I know it lets visual studio to separate WinForms UI code from the UI events, etc. But are there any practical uses for it?

+15  A: 

The partial keyword is typically used in code generation utilities to allow developers to add additional functionality to the generated code without the fear of that code being erased if the code is generated again.

With C# 3 the partial keyword can be applied to methods to allow users of generated code to fill in blanks left by the generator. The Linq To Sql designer for example provides partial methods that allow you to add logic to the classes that the framework will call if implemented. The benefit here is that the C# compiler will completely remove unimplemented partial methods, so there is no performance hit at all for not implementing them.

Partial classes can also be used to organize very large classes into separate code files, although this sort of usage is usually a sign that your classes are too large and are taking on too many responsibilities.

Erik Forbes
+1  A: 

I'm using it for partitioning helper classes where some methods need lots of code. This is quite an easy way of retaining readability as each file only deals with a portion of the class's functionality.

Joey
A: 

The LINQ to SQL designer uses it extensively to split custom behaviors (partial methods) outside of the mapping class.
In short, its main purpose is for code generators.
Hope this helps.

Jaime Febres
+1  A: 

In VB you can use it to separate "normal" code from code that needs late binding via "Option Strict Off".

In C# I only use it for unusually large classes.

Jonathan Allen
+1  A: 

The best use for the partial keyword that I can think of is nested classes.

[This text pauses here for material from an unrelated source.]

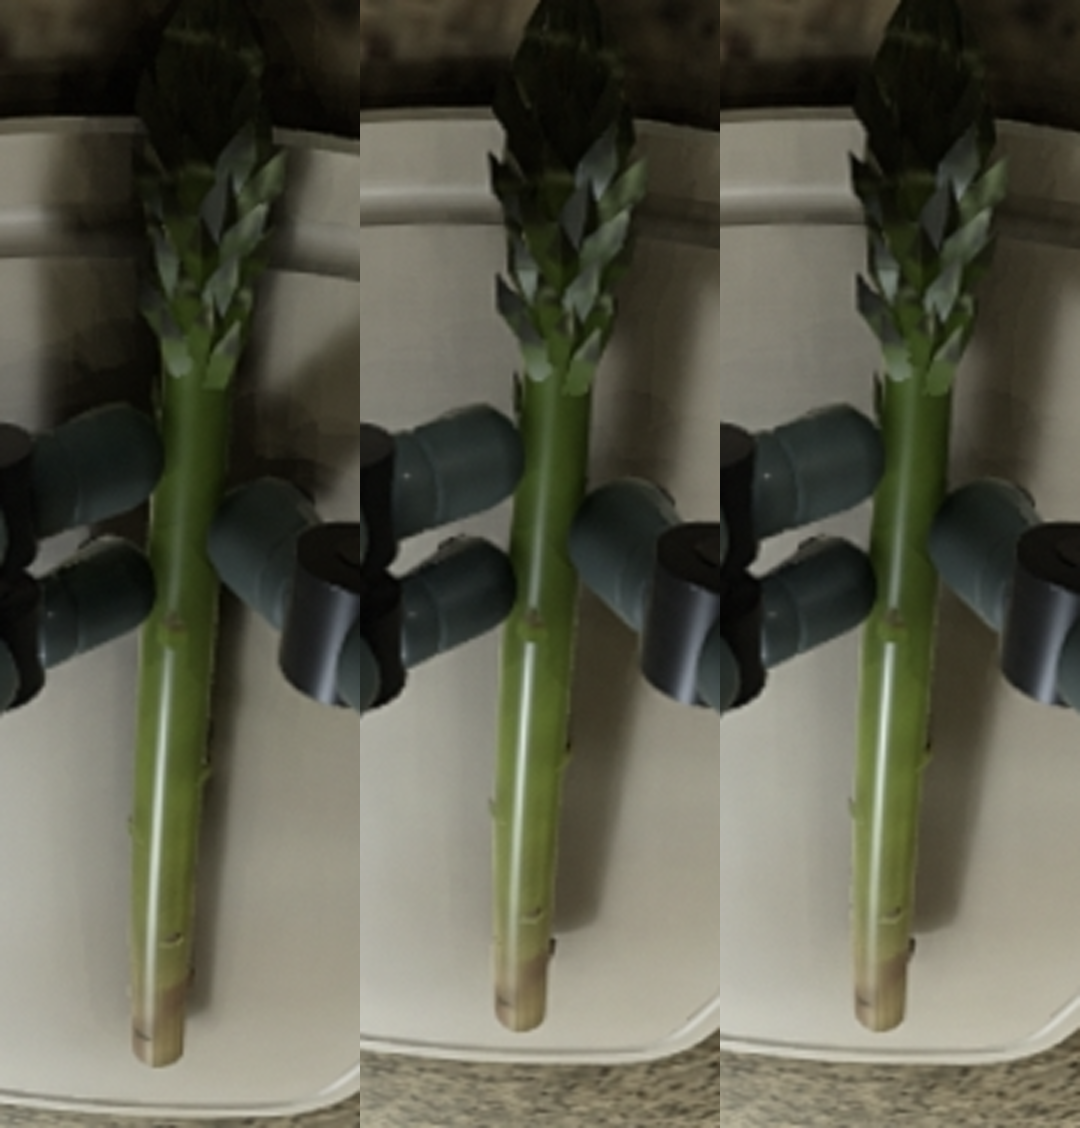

Without the partial keyword all nested classes must go in the same code file as the containing class.

Snarfblam
Oo, excellent idea! Never occurred to me to do this.
Erik Forbes
A: 

I use partial classes and methods all the time with Linq2Sql. Otherwise I have never used it for anything besides UI/Code-behind classes.

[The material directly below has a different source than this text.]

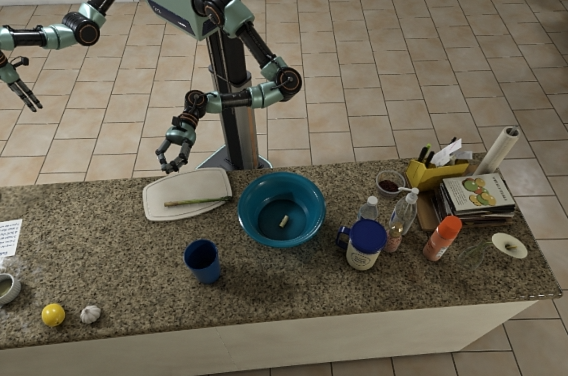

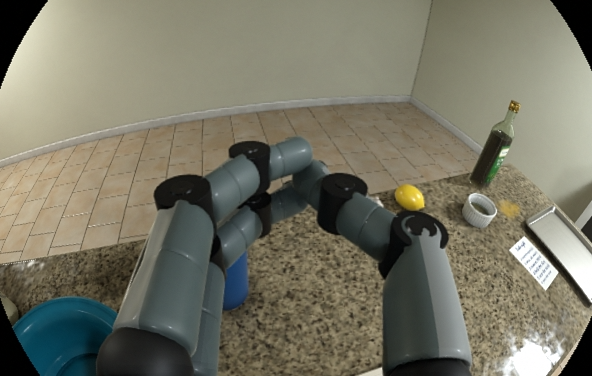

One of the great things that I like about partial classes in linq2sql is that you can have the partial class inherit an interface and it will map the interface to the generated class. This is great if you have more than one Data provider and still want to use the same interfaces for all the Data access classes.

Sruly
+2  A: 

One use I have found is for code that you may not want to exist in production code such as tracing or dev logging code. You could place this in the partial class and then when you do a production build you simply build without those partials included and the compiler will auto-magically strip out any calls to those partials that were excluded.

Jon Erickson
Partial methods probably works even better for that particular use case.
JasonTrue
Another good idea - +1
Erik Forbes
@JasonTrue - yea partial methods would work great as well, just use one or the other depending on needs of the situation.
Jon Erickson
A: 

WPF uses partial classes extensively. The XAML generates a partial class that you can add to.

cletus
A: 

I use partial classes to reduce the merge pain with version control when I know that we would have several developers working on one class. For example, we often have our DAL class split into several partial class files. If you don't put them in different files, it's easy to get merge conflicts that take a while to fix when checked into version ctl.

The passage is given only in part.